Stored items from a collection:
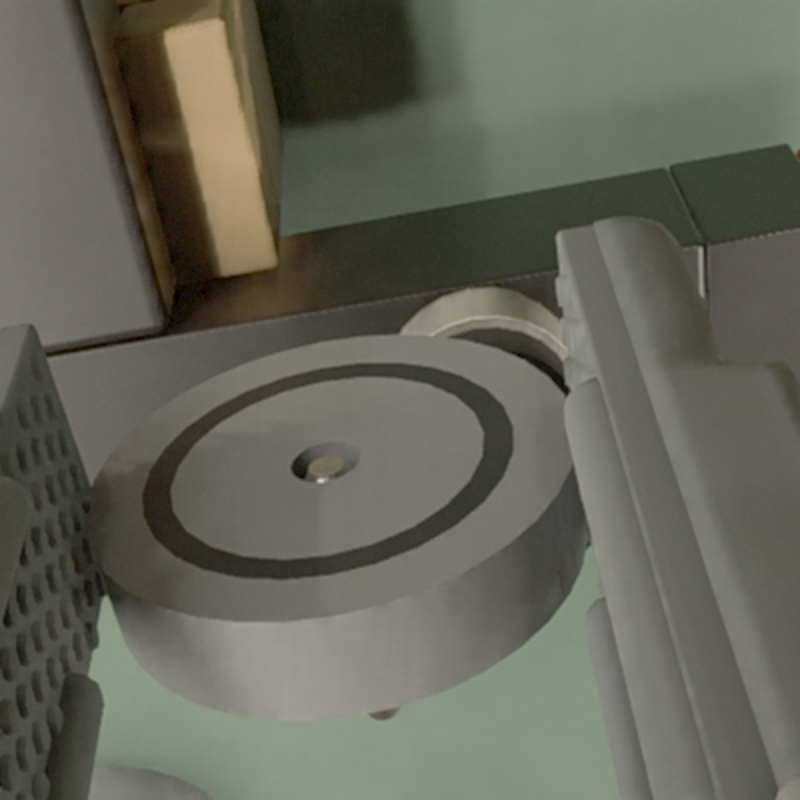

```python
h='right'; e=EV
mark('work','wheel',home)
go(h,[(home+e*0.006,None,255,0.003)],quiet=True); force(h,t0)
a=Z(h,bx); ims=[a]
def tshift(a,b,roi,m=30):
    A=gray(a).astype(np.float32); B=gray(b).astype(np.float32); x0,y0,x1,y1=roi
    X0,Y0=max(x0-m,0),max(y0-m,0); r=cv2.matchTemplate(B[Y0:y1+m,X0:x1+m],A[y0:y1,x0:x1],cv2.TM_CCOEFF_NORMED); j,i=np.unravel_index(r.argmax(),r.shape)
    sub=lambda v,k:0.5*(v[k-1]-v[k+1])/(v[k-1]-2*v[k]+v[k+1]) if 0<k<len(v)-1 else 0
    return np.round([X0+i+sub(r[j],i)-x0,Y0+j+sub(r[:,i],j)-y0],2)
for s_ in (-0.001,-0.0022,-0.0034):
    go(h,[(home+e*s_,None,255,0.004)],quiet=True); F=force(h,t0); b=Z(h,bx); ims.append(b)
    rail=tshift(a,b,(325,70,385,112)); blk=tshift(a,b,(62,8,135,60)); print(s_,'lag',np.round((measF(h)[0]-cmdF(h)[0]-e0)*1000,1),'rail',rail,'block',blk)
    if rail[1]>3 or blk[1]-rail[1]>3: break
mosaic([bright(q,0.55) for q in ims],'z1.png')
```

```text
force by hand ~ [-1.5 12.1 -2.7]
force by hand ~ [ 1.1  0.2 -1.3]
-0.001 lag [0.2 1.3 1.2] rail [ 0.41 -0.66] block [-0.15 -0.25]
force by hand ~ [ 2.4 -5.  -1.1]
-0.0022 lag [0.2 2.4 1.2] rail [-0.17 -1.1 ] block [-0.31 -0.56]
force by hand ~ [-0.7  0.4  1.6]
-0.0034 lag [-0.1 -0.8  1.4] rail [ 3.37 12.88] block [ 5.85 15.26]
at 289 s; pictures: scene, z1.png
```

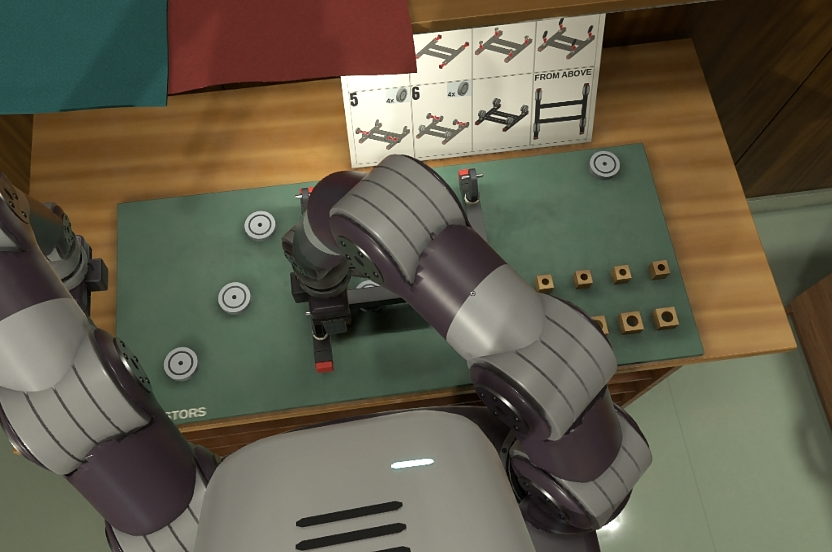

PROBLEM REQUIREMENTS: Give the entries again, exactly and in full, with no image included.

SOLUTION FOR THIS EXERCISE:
```python
h='right'; e=EV
mark('work','wheel',home)
go(h,[(home+e*0.006,None,255,0.003)],quiet=True); force(h,t0)
a=Z(h,bx); ims=[a]
def tshift(a,b,roi,m=30):
    A=gray(a).astype(np.float32); B=gray(b).astype(np.float32); x0,y0,x1,y1=roi
    X0,Y0=max(x0-m,0),max(y0-m,0); r=cv2.matchTemplate(B[Y0:y1+m,X0:x1+m],A[y0:y1,x0:x1],cv2.TM_CCOEFF_NORMED); j,i=np.unravel_index(r.argmax(),r.shape)
    sub=lambda v,k:0.5*(v[k-1]-v[k+1])/(v[k-1]-2*v[k]+v[k+1]) if 0<k<len(v)-1 else 0
    return np.round([X0+i+sub(r[j],i)-x0,Y0+j+sub(r[:,i],j)-y0],2)
for s_ in (-0.001,-0.0022,-0.0034):
    go(h,[(home+e*s_,None,255,0.004)],quiet=True); F=force(h,t0); b=Z(h,bx); ims.append(b)
    rail=tshift(a,b,(325,70,385,112)); blk=tshift(a,b,(62,8,135,60)); print(s_,'lag',np.round((measF(h)[0]-cmdF(h)[0]-e0)*1000,1),'rail',rail,'block',blk)
    if rail[1]>3 or blk[1]-rail[1]>3: break
mosaic([bright(q,0.55) for q in ims],'z1.png')
```

```text
force by hand ~ [-1.5 12.1 -2.7]
force by hand ~ [ 1.1  0.2 -1.3]
-0.001 lag [0.2 1.3 1.2] rail [ 0.41 -0.66] block [-0.15 -0.25]
force by hand ~ [ 2.4 -5.  -1.1]
-0.0022 lag [0.2 2.4 1.2] rail [-0.17 -1.1 ] block [-0.31 -0.56]
force by hand ~ [-0.7  0.4  1.6]
-0.0034 lag [-0.1 -0.8  1.4] rail [ 3.37 12.88] block [ 5.85 15.26]
at 289 s; pictures: scene, z1.png
```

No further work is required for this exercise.